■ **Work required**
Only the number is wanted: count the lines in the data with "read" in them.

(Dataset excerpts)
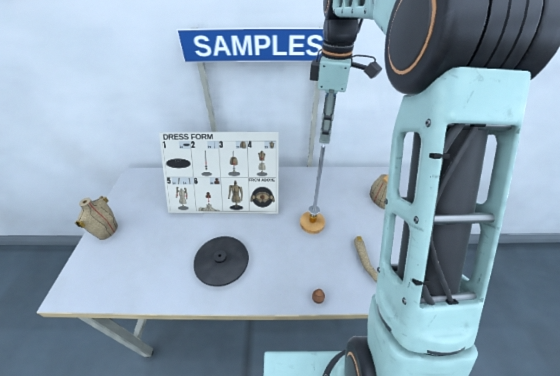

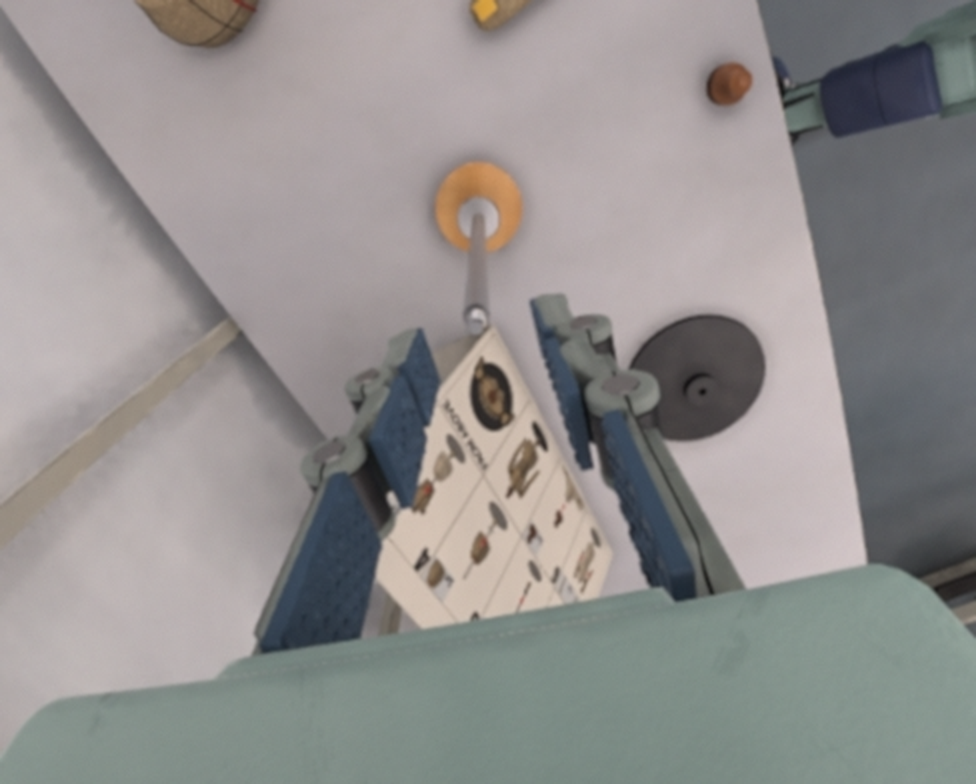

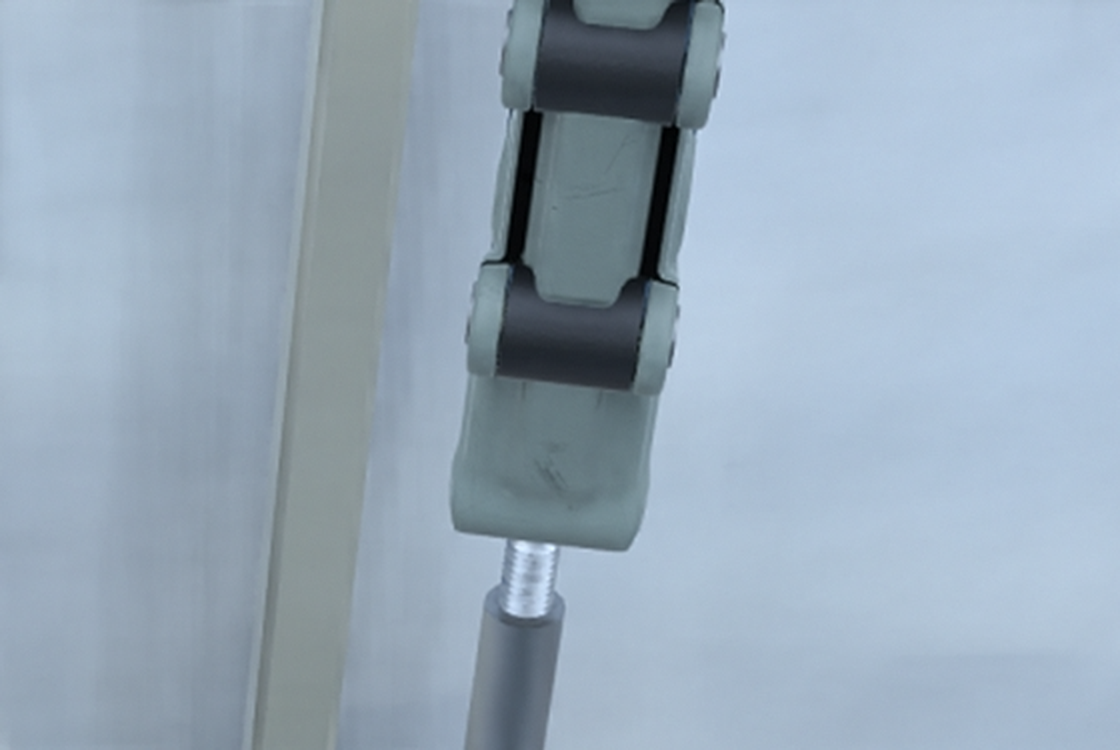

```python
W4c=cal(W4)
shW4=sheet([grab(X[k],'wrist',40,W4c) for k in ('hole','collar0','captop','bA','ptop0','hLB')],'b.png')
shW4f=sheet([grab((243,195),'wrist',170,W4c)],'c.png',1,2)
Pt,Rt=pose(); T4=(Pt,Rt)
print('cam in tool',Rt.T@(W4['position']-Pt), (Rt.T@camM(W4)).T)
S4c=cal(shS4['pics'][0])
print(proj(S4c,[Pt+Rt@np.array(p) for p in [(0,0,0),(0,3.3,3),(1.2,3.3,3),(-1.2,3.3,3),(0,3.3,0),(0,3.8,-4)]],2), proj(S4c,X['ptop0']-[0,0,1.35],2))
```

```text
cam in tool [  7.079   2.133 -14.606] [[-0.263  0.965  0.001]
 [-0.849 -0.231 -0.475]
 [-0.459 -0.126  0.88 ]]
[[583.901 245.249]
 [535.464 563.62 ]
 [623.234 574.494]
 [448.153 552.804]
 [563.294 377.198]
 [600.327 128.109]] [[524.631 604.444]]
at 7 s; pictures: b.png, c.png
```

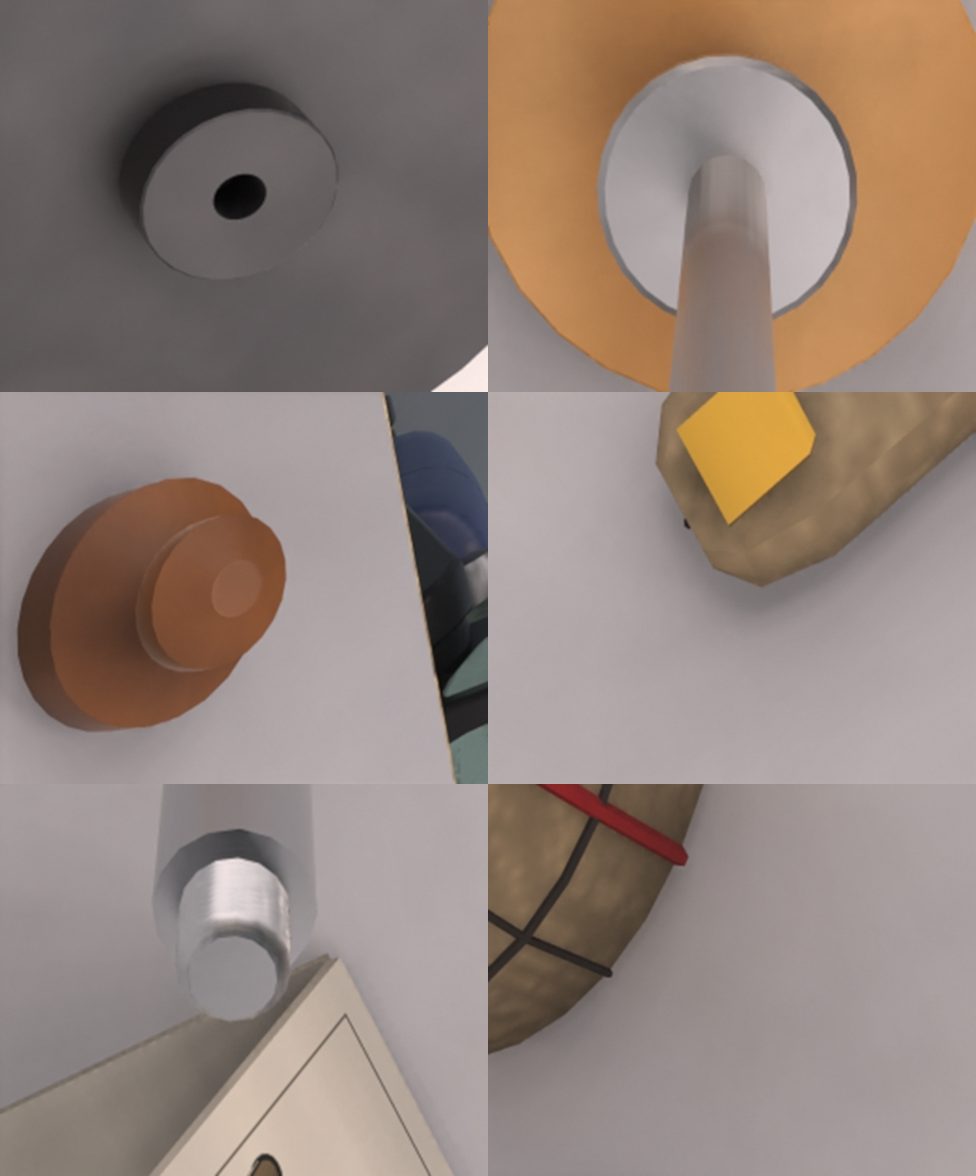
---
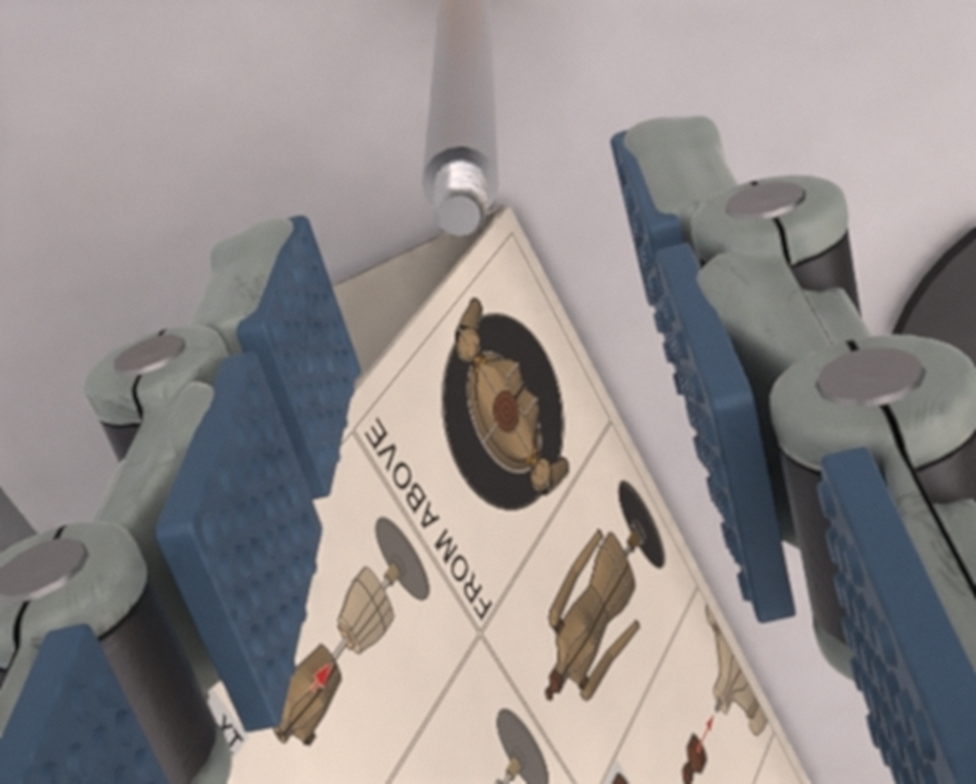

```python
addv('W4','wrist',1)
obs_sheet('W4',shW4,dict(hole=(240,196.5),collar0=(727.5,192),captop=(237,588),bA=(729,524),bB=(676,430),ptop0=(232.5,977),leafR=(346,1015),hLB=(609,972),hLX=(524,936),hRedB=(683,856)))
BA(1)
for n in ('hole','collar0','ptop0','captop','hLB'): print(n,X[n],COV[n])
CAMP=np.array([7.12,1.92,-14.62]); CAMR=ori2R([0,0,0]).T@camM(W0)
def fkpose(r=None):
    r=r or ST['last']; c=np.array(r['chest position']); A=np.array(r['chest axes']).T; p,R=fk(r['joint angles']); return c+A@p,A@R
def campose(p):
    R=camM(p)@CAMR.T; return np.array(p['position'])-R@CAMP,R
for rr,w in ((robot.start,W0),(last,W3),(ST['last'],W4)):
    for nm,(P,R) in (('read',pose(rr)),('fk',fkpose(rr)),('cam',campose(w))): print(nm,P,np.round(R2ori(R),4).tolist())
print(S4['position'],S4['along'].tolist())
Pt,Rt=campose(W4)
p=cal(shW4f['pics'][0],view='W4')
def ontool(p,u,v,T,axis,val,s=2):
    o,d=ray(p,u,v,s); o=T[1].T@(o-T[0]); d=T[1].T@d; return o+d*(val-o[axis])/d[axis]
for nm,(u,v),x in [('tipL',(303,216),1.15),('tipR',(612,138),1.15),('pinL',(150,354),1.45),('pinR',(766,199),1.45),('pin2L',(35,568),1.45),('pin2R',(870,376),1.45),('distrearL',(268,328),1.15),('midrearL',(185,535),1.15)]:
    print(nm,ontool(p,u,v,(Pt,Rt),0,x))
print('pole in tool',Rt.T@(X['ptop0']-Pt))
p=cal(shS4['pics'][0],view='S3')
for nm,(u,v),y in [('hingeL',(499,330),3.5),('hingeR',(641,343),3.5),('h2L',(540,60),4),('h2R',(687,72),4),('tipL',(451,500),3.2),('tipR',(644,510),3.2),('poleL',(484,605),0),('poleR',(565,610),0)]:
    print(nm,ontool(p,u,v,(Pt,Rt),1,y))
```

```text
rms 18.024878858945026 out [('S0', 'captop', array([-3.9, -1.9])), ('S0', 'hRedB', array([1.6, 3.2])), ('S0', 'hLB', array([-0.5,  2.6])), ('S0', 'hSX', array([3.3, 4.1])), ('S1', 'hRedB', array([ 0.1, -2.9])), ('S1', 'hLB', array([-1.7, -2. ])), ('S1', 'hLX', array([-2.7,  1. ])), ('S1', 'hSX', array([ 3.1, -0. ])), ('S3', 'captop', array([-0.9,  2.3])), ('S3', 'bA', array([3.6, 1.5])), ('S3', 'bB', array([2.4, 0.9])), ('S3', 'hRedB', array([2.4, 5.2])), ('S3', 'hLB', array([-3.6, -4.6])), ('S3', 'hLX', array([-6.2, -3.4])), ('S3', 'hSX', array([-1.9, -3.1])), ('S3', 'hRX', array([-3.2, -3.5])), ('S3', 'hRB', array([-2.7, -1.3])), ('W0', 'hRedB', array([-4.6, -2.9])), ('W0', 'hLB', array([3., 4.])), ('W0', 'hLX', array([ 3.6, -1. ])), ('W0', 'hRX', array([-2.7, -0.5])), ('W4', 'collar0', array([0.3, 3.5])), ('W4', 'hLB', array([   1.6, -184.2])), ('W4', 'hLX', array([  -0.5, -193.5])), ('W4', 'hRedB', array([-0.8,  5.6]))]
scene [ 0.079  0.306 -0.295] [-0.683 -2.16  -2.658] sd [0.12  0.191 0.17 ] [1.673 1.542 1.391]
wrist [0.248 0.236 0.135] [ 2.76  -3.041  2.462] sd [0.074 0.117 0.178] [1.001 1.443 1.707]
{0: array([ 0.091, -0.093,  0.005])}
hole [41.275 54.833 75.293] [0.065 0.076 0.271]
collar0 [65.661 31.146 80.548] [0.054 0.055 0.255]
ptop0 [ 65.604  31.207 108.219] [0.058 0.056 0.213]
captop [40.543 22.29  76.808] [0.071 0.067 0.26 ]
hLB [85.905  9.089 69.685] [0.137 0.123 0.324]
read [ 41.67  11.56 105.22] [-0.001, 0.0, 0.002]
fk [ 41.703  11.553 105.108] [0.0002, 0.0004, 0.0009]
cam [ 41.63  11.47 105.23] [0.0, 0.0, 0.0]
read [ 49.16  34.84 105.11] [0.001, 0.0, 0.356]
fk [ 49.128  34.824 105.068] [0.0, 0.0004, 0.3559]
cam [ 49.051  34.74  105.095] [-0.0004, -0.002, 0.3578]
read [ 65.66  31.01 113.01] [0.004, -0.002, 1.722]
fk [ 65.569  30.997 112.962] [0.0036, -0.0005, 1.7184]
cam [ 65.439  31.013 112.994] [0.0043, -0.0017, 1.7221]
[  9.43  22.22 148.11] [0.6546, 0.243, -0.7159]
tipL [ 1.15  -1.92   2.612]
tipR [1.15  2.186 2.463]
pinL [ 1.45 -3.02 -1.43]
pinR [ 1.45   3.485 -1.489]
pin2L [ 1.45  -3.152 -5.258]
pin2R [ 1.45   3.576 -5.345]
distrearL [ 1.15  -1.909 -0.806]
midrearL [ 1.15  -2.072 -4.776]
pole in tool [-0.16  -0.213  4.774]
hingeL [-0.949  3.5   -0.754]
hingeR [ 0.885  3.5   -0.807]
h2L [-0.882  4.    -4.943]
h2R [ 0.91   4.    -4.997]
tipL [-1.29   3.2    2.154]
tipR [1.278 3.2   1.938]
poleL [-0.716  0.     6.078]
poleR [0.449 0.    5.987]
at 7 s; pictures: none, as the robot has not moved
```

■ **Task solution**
4